Claimants trust arbiters to submit claims promptly when conditions are met, not censor valid claims, and distribute resources according to compact terms.
Common patterns
Automated arbiters
Smart contracts can serve as trustless arbiters — oracle-based arbiters that verify external conditions, time-locked arbiters for scheduled releases, or multi-signature arbiters requiring multiple approvals.
Arbiter networks
Multiple arbiters can be coordinated through consensus mechanisms, reputation-based selection, or stake-based security models.
Events
event Claim(
address indexed sponsor,
address indexed allocator,
address indexed arbiter,
bytes32 claimHash,
uint256 nonce
)Errors
| Error | Meaning |
|---|---|
InvalidArbiter() | Caller is not the designated arbiter. |
ClaimExpired() | Claim has passed its expiration time. |
InvalidClaimSignature() | Sponsor's signature is invalid. |
UnauthorizedClaim() | Arbiter is not authorized for this claim. |
Security considerations
Key compromise — a compromised arbiter key can submit unauthorized claims.
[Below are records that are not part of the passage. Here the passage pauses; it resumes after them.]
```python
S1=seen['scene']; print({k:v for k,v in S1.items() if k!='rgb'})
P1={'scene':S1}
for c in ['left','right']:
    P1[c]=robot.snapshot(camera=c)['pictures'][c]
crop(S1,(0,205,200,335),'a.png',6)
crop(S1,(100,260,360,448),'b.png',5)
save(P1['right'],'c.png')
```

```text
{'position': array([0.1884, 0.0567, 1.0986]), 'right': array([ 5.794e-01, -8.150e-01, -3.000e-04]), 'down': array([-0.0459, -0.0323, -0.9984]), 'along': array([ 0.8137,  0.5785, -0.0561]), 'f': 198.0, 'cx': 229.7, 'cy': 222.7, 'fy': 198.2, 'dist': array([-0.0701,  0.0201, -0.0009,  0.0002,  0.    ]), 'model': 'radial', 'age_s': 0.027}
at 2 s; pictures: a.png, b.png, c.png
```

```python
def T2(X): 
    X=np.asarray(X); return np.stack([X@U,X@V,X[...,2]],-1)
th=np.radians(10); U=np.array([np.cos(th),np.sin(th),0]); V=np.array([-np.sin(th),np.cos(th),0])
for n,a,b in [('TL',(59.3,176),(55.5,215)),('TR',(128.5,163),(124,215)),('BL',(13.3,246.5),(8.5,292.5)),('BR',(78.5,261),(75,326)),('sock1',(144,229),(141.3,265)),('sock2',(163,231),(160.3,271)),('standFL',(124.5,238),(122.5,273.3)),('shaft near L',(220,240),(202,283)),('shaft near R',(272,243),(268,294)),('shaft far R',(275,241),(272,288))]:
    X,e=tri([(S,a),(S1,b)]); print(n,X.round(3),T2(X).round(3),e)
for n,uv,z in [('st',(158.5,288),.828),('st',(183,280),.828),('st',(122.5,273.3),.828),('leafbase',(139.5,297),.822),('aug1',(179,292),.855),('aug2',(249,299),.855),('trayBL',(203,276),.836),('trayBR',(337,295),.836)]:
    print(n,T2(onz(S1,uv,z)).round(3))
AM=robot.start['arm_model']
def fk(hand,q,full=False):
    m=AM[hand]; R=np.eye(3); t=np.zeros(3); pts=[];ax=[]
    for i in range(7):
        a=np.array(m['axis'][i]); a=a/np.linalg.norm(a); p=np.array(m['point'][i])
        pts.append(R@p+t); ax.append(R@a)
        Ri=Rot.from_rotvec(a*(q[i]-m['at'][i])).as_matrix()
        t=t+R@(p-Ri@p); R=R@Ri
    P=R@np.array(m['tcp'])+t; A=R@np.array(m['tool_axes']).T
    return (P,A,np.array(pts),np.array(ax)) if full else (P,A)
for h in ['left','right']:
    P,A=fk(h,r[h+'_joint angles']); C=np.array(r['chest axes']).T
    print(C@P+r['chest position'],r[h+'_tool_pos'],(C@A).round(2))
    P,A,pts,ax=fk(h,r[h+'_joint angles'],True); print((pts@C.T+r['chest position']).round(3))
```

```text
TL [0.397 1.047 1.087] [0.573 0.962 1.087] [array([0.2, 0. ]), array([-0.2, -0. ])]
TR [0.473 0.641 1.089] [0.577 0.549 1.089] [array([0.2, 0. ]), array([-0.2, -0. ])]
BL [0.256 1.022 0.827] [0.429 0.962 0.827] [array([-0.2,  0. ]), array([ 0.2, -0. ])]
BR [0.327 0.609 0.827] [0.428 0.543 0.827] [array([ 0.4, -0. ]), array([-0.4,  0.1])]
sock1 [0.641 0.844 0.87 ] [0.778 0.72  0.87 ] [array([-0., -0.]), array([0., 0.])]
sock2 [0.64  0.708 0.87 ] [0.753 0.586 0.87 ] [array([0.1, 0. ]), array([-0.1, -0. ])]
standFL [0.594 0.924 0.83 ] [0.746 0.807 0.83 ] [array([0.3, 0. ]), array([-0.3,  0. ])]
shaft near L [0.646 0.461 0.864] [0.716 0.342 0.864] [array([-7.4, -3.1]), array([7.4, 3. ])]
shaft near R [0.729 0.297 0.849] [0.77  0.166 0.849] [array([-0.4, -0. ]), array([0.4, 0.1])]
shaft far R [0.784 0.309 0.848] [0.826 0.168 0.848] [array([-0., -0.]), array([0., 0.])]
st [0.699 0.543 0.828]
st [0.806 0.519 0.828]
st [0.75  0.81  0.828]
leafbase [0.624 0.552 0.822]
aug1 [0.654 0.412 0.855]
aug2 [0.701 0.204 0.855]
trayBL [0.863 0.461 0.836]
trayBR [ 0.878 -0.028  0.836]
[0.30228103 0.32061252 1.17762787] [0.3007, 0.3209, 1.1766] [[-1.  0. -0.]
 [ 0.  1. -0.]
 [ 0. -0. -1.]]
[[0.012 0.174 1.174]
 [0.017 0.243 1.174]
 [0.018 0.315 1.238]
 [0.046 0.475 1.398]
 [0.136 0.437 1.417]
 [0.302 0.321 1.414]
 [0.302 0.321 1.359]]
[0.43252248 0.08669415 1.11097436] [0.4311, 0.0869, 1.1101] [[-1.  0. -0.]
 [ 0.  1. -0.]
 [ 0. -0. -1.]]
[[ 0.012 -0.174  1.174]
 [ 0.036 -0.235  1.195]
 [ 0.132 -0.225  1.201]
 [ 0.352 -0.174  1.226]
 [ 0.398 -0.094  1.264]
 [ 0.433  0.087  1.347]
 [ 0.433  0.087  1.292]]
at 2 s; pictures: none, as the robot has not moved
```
Sponsors should monitor for suspicious activity and consider time delays or multi-sig requirements for high-value compacts.
Censorship — arbiters can refuse to submit valid claims. Sponsors can mitigate this by using multiple arbiters, implementing replacement mechanisms, or setting appropriate expiration times.
Front-running — arbiters should consider private mempools or commit-reveal schemes for sensitive claims.